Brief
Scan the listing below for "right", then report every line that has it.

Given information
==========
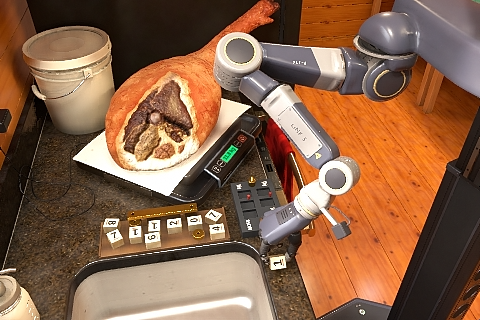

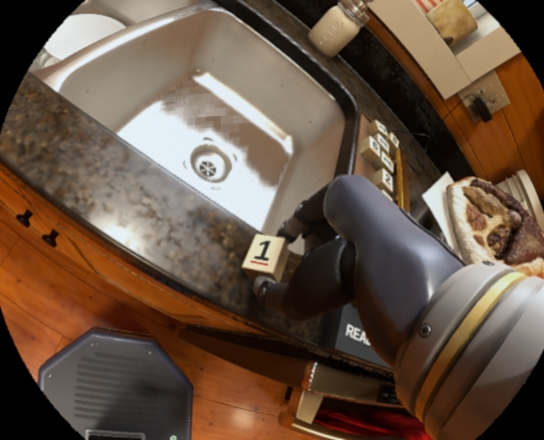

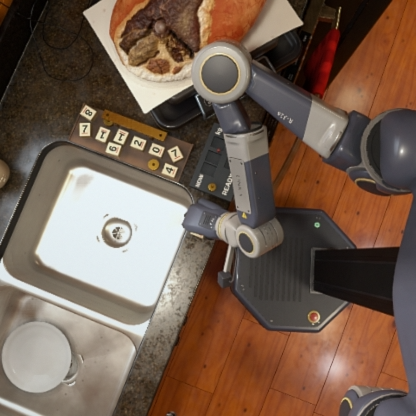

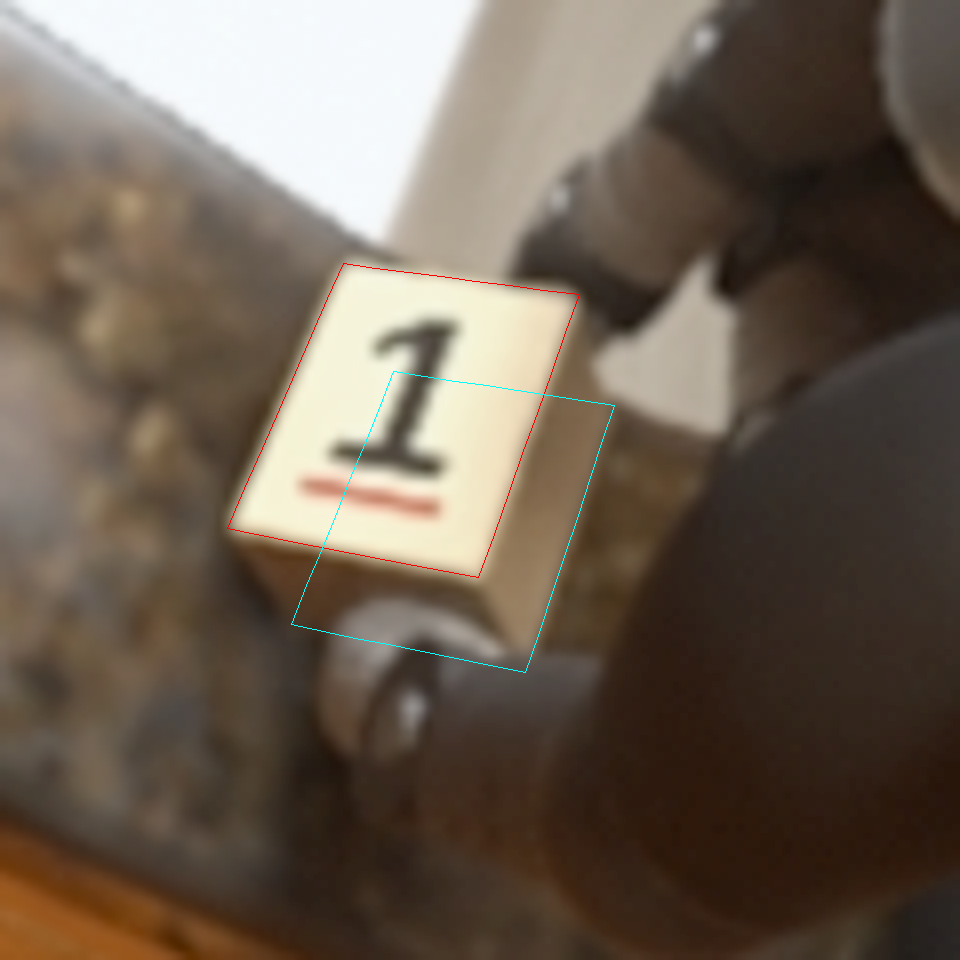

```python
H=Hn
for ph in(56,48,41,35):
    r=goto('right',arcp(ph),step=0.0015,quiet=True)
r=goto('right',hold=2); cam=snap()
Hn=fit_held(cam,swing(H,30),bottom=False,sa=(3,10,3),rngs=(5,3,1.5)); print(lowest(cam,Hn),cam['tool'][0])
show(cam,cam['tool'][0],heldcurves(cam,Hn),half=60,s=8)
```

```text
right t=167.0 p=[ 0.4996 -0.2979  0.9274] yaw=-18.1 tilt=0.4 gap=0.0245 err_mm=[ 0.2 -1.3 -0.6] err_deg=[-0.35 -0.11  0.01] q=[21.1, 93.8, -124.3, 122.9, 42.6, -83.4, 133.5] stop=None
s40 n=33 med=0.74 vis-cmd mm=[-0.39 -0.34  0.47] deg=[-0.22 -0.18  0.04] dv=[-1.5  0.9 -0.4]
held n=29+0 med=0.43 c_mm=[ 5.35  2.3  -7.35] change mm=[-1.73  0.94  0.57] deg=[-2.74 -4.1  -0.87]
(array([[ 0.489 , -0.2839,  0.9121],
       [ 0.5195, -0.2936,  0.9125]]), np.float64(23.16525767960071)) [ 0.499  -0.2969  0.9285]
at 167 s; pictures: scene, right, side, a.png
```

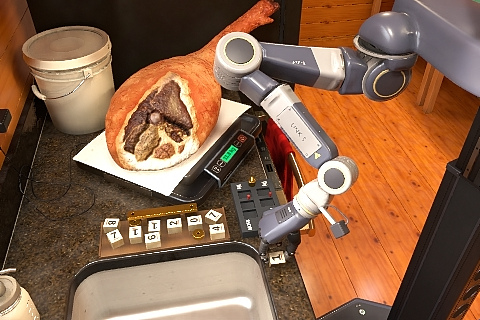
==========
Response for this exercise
    r=goto('right',arcp(ph),step=0.0015,quiet=True)
r=goto('right',hold=2); cam=snap()
right t=167.0 p=[ 0.4996 -0.2979  0.9274] yaw=-18.1 tilt=0.4 gap=0.0245 err_mm=[ 0.2 -1.3 -0.6] err_deg=[-0.35 -0.11  0.01] q=[21.1, 93.8, -124.3, 122.9, 42.6, -83.4, 133.5] stop=None
at 167 s; pictures: scene, right, side, a.png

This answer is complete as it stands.